Emergenza tossicodipendenze e riduzione del rischio, Lodi: «In otto anni qui non è stato fatto nulla. È tutto da ricostruire»

Bocciato in Consiglio comunale l’ordine del giorno di Fratelli d’Italia contro l’iniziativa di Bologna sulle pipe per il crack. L’assessora Lodi: «Non slogan, ma servizi e responsabilità condivisa»

Nel Consiglio comunale di Genova è approdato il dibattito sulle politiche di contrasto alle dipendenze e sulla riduzione del danno, dopo la presentazione di un ordine del giorno da parte di Nicholas Gandolfo (Fratelli d’Italia). Il documento, che prendeva posizione contro l’iniziativa del Comune di Bologna di acquistare 300 pipe per il consumo di crack da distribuire alle persone con dipendenze, mirava a impegnare il Sindaco e la Giunta a non adottare o sostenere politiche simili e a potenziare invece i programmi di prevenzione e recupero.

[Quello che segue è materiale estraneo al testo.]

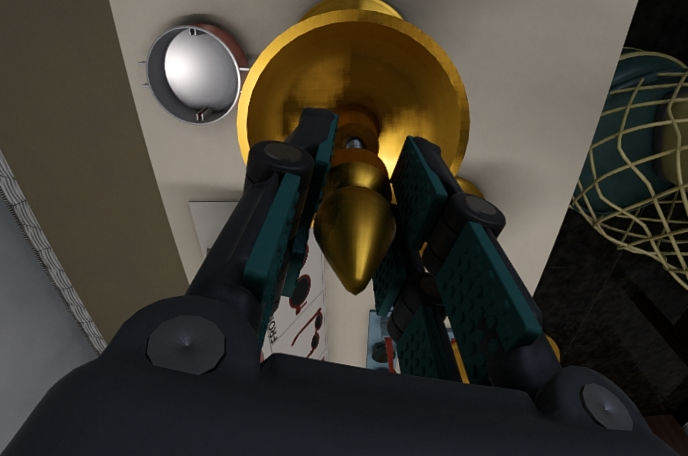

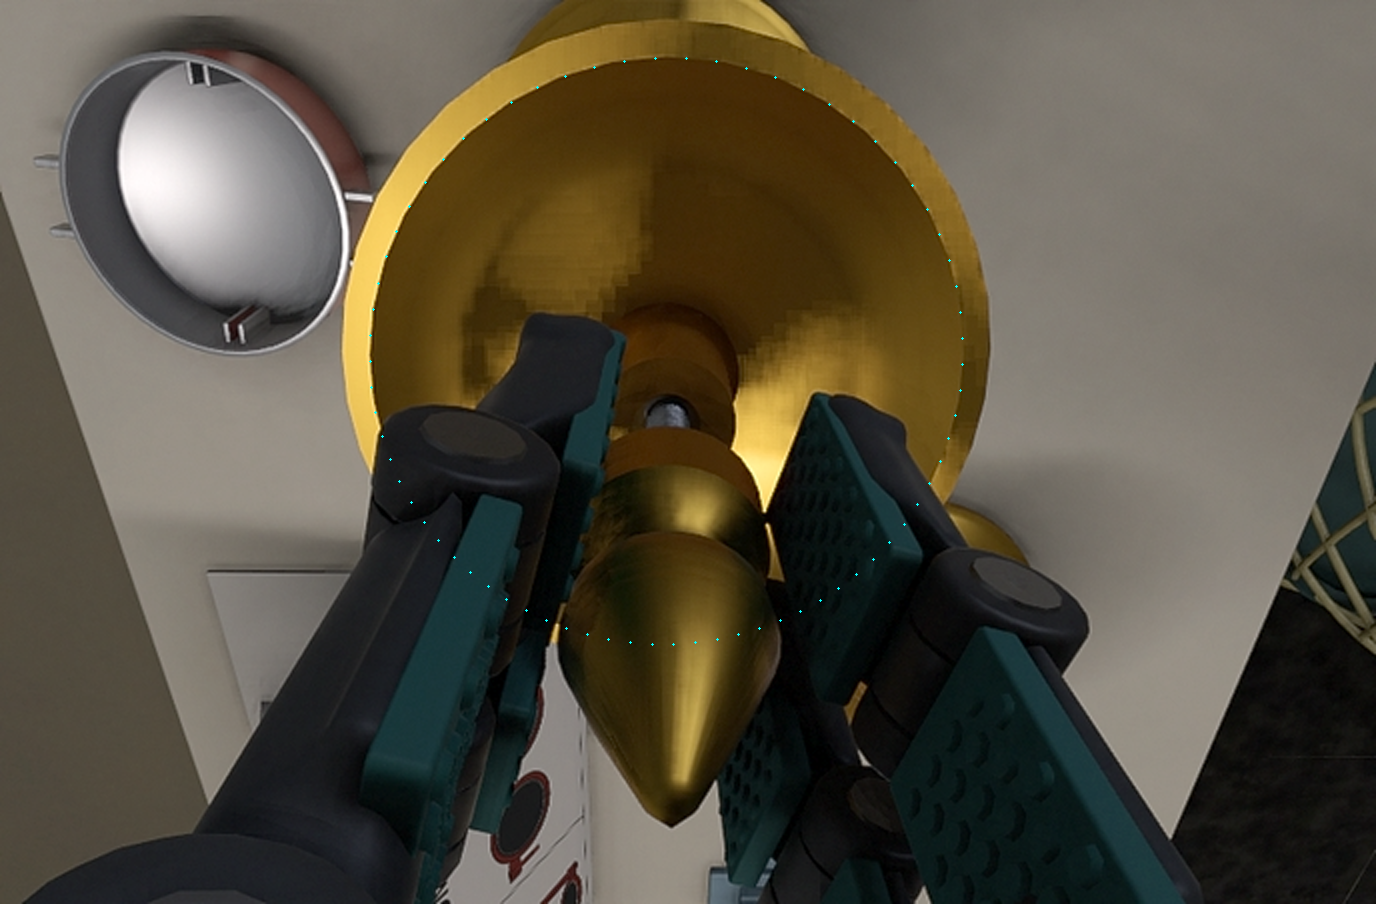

Secondo Gandolfo, la misura bolognese “solleva preoccupazioni per la salute pubblica e la sicurezza” e “rischia di normalizzare l’uso di droghe, inviando un messaggio sbagliato ai giovani”. L’esponente di Fratelli d’Italia ha quindi invitato il Comune a “condannare iniziative di questo tipo” e a “concentrare gli sforzi su percorsi educativi e di reinserimento”.
Lodi: “Tema complesso, servono serietà e competenza”
A nome della Giunta è intervenuta l’assessora al Sociale Cristina Lodi, che ha espresso parere contrario all’ordine del giorno, ribadendo la necessità di affrontare il tema in modo pragmatico. “Quando si parla di riduzione del danno si parla di un Livello Essenziale di Assistenza riconosciuto dal Ministero e finanziato con fondi pubblici. Ma a Genova, negli ultimi otto anni, non è stato fatto nulla. È tutto da ricostruire”.
Lodi ha spiegato che la nuova amministrazione ha già avviato un percorso di collaborazione con ASL, SERD, Salute Mentale e le comunità del territorio per ricostruire una rete di servizi sociosanitari oggi quasi assente. “Non possiamo limitarci a discutere di ‘pipe sì, pipe no’ — ha aggiunto —. Dobbiamo ragionare sull’organizzazione dei servizi, sulla presa in carico, sull’integrazione tra enti pubblici e terzo settore”.
“Nessuno deve essere lasciato solo”
L’assessora ha sottolineato anche il doppio impegno dell’amministrazione: garantire sicurezza ai cittadini e al tempo stesso supporto a chi vive situazioni di dipendenza. “Non vogliamo lasciare soli i cittadini che hanno paura, ma nemmeno quelli abbandonati all’uso di droghe. In otto anni non se n’è occupato nessuno, ora dobbiamo farlo con serietà, senza slogan”.
Lodi ha annunciato la prossima apertura di una serie di commissioni consiliari sul tema, per ascoltare esperti e operatori del settore: “Solo chi ha competenze può aiutarci a costruire un sistema efficace”.
L’esito del voto
Al termine della discussione, l’aula ha bocciato l’ordine del giorno con 23 voti contrari (la maggioranza) e 16 favorevoli (l’opposizione).
La linea della Giunta è chiara: affrontare le dipendenze come un problema sanitario e sociale, non come una questione ideologica o di ordine pubblico. “Ricostruire tutto da capo” è la sfida indicata dall’assessora Lodi, che ha promesso di riportare il tema al centro dell’agenda cittadina.
Che cos’è la riduzione del danno: la riduzione del danno è un approccio sanitario e sociale che mira a limitare gli effetti negativi dell’uso di droghe — per le persone e per la collettività — senza imporre l’astinenza come condizione per ricevere aiuto.
Si basa su principi di diritti umani, giustizia sociale e salute pubblica, promuovendo il cambiamento positivo attraverso il sostegno, l’ascolto e l’accesso ai servizi.